= Compute Against Cancer =

Compute Against Cancer is an initiative of Parabon Computation, Inc. powered by the Global Grid Exchange. The program provides cancer researchers access to supercomputing capabilities through Parabon’s Frontier Grid Platform. The Compute Against Cancer initiative provides a means for donors to make their spare processing capabilities available to researchers. Donors running Parabon’s Frontier Compute Engine contribute to a large parallel processing network which cancer researchers employ to solve computationally intensive problems.

==Research Projects==
Since its inception, Compute Against Cancer has partnered with several organizations to carry out grid-powered research initiatives.

===National Cancer Institute===
The National Cancer Institute’s Genomic and Bioinformatics Group are currently researching microarray gene-expression patterns. Findings in this area will further the ability to analyze cancer-related data.

===West Virginia University===
Under the supervision of Lead Researcher Dr. Michael Andria, West Virginia University’s Blood and Marrow Transplantation Program and School of Pharmacy are analyzing how various combinations of medications, routes and methods of drug administration affect a chemotherapy patient’s quality of life.

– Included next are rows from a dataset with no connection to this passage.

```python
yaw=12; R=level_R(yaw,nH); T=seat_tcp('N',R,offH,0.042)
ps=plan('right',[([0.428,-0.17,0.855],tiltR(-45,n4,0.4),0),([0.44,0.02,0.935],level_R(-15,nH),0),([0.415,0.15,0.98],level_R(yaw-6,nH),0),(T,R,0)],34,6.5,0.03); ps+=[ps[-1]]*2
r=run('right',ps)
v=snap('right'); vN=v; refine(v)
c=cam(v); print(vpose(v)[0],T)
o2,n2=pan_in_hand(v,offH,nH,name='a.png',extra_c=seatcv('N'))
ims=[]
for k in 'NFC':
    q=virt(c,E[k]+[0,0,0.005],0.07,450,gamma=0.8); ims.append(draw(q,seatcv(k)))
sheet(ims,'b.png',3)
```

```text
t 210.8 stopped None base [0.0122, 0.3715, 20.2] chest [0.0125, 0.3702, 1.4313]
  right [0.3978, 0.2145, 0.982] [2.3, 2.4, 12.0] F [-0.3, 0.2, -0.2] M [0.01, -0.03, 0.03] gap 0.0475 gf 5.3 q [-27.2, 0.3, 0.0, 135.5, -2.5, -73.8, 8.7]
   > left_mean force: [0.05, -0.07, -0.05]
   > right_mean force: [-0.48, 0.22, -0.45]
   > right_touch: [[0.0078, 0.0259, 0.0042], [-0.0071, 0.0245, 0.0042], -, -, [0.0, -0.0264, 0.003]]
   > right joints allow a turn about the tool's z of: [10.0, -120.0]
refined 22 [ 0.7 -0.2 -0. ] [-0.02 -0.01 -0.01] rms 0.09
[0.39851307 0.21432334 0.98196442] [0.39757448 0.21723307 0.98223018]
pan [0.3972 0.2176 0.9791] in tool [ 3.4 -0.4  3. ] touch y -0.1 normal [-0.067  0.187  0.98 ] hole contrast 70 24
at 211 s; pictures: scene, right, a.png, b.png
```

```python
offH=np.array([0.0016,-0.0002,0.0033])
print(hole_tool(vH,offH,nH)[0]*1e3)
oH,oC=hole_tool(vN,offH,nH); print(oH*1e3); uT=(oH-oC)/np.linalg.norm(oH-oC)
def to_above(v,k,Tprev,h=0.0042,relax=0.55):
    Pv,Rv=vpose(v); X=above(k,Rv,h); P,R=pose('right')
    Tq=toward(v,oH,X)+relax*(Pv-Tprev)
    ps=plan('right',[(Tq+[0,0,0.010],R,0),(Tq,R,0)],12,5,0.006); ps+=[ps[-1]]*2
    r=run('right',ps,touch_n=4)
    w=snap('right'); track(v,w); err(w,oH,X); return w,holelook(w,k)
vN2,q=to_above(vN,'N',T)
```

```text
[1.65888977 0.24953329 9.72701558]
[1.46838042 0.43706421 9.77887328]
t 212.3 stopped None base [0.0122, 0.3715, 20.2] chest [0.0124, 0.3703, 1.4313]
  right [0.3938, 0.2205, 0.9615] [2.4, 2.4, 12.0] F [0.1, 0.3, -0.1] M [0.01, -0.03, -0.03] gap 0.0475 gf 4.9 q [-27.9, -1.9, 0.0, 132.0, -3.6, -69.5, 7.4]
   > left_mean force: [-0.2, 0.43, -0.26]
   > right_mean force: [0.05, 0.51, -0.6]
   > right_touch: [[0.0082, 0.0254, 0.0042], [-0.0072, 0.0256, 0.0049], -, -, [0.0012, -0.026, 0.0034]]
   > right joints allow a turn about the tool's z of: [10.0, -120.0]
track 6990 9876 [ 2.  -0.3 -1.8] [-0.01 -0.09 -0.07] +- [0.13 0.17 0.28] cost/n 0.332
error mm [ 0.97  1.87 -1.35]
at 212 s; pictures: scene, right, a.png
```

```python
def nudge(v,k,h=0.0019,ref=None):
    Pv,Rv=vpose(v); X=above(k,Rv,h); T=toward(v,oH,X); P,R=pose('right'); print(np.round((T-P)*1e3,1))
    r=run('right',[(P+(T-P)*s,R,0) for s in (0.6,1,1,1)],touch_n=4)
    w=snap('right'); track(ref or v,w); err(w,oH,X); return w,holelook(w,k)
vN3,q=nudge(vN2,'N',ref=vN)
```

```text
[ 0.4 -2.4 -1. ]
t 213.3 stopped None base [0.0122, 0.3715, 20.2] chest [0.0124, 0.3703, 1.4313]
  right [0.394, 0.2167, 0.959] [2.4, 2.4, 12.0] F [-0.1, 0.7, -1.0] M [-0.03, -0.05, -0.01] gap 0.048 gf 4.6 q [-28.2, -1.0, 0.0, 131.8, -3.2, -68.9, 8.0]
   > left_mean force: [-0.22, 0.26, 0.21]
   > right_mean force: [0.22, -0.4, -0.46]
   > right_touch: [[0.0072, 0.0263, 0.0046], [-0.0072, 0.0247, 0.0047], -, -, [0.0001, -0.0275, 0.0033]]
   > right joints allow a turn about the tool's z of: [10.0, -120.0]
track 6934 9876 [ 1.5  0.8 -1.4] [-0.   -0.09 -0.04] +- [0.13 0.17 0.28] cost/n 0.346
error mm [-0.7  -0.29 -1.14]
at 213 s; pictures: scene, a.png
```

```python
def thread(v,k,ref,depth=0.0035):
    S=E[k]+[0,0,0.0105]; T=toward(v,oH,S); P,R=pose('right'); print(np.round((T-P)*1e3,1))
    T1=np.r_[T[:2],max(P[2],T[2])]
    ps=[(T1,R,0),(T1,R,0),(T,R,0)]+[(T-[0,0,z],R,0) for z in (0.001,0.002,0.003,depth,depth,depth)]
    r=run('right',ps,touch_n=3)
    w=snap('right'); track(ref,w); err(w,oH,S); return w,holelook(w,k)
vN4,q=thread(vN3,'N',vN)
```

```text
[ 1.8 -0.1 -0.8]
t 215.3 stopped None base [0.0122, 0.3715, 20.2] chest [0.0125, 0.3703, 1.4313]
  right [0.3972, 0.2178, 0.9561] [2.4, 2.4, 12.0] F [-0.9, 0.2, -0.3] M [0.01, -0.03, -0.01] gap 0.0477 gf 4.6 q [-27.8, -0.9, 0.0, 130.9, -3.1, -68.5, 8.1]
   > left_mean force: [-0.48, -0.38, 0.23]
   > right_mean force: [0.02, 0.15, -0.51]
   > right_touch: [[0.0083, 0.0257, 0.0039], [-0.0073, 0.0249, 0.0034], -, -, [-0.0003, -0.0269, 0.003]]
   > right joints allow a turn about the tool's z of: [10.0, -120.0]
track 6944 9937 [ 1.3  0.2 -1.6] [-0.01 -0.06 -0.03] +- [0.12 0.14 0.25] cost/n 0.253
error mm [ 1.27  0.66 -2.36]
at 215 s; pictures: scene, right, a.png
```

===University of Maryland===
A team of researchers from the University of Maryland is working with Parabon Computation, Inc. to simulate protein folding. Protein molecules, some of the most basic components of organisms, fold into complex three-dimensional shapes that determine their chemical properties in cells. By replicating this process, the university team hopes to gain a better understanding of protein composition and behavior.